The International Migration Outlook 2011 editorial suggests that, while migration flows have been affected by the economic crisis, they may not have been affected as much as would have been expected. It notes that 'as economies get back on their feet, the effects of ageing populations and workforces will begin to reassert themselves, and recourse to increased international migration will again look attractive as a way to help fill shortages and to help finance health and pension systems in deficit'. This scenario will present challenges as New Zealand competes to attract and retain the migrants it needs.
[1] OECD. 2011. International Migration Outlook: SOPEMI - 2011 edition. Paris: Organisation for Economic Co-operation and Development.
[2] Ibid.
[3] Based on the 24 countries with standardised statistics and the non-OECD Russian Federation.
[4] This consists of movement within the European Economic Area and between Australia and New Zealand.
[5] Despite these increases, temporary migration to Mexico was still less than a third the size of temporary migration to New Zealand.
[6] Note that OECD figures only include students enrolled in full-degree programmes, and are therefore smaller than numbers reported for New Zealand elsewhere (including in this report).

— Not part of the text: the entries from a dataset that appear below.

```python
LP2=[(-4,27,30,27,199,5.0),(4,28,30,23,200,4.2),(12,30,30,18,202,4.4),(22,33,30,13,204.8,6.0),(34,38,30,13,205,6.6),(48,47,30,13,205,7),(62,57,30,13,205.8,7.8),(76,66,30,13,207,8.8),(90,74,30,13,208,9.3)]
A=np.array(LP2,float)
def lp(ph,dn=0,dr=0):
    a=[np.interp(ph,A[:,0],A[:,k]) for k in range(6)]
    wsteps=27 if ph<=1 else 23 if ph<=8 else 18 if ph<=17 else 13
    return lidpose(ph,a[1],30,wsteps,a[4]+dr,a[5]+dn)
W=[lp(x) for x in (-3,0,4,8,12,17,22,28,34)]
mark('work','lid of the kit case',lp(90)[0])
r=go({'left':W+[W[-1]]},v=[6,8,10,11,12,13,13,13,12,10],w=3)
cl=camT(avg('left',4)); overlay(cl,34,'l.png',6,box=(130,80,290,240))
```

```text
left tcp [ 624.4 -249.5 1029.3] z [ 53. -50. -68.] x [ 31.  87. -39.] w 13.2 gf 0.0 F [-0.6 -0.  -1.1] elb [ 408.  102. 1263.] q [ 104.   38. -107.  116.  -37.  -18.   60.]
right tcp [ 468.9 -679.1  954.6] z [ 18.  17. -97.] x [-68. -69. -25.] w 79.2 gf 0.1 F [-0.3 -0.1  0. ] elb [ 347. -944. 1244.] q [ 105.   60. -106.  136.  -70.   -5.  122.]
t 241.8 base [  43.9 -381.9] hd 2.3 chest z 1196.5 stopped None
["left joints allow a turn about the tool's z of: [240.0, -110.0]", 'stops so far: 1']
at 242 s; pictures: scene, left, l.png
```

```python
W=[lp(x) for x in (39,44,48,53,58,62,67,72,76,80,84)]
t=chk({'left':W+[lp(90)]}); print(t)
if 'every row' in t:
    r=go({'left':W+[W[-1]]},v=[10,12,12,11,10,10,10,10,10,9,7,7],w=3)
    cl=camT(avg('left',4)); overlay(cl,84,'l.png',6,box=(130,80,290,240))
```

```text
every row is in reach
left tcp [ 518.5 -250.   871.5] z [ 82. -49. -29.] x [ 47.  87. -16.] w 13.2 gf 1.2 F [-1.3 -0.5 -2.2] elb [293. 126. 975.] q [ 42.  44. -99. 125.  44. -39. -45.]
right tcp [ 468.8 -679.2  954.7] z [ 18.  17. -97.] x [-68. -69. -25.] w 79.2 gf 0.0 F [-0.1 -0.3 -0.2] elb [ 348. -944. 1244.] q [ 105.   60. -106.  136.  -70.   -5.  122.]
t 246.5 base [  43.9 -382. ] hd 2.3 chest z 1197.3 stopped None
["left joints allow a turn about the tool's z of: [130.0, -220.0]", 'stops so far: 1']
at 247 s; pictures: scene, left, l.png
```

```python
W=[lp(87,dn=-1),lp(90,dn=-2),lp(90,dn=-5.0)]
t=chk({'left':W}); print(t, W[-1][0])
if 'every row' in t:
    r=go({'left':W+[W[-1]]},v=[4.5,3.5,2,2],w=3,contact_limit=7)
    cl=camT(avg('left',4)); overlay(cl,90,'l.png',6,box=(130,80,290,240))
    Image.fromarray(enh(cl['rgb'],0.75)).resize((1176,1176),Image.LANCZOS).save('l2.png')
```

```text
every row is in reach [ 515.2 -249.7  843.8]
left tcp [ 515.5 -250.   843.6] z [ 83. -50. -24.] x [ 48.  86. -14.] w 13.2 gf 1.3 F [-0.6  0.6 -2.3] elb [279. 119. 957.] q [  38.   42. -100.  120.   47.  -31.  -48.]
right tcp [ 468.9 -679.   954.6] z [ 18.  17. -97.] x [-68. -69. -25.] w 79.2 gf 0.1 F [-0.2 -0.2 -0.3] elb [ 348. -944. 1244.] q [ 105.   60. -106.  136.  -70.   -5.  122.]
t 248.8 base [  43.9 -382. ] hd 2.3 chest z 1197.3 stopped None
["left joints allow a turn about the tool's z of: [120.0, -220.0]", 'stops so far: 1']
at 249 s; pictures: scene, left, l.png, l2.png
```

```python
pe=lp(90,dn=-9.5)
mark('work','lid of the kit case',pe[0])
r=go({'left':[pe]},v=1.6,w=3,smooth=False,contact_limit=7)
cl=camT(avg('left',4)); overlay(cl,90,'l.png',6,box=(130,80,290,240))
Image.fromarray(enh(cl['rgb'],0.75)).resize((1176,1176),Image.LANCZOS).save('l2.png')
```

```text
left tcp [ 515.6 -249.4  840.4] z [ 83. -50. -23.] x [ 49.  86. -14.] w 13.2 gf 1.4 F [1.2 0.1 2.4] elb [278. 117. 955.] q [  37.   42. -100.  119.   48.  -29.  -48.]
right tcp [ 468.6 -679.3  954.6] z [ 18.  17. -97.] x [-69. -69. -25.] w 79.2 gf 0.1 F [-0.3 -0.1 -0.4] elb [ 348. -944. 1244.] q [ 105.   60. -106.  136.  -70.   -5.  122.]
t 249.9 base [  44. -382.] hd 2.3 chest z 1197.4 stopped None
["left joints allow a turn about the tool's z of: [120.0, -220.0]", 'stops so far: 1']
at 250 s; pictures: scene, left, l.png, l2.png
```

[7] Note that Canada's figures included international students changing to a different temporary status as well as those changing to permanent status, and as such may be over-represented. France, Australia and the Czech Republic also had stay rates in excess of 30 percent.
[8] Korea, Slovenia, Portugal, Iceland, and Estonia had fewer entries, while Spain, Japan, Chile, Korea, Portugal, and Estonia had lower rates of entry.
[9] The 15 European Union member states as at 1995. The Union has been subsequently expanded to include 27 members.
[10] Although applicants for the New Zealand Skilled Migrant Category must be able to prove a high level of English language competency to be considered.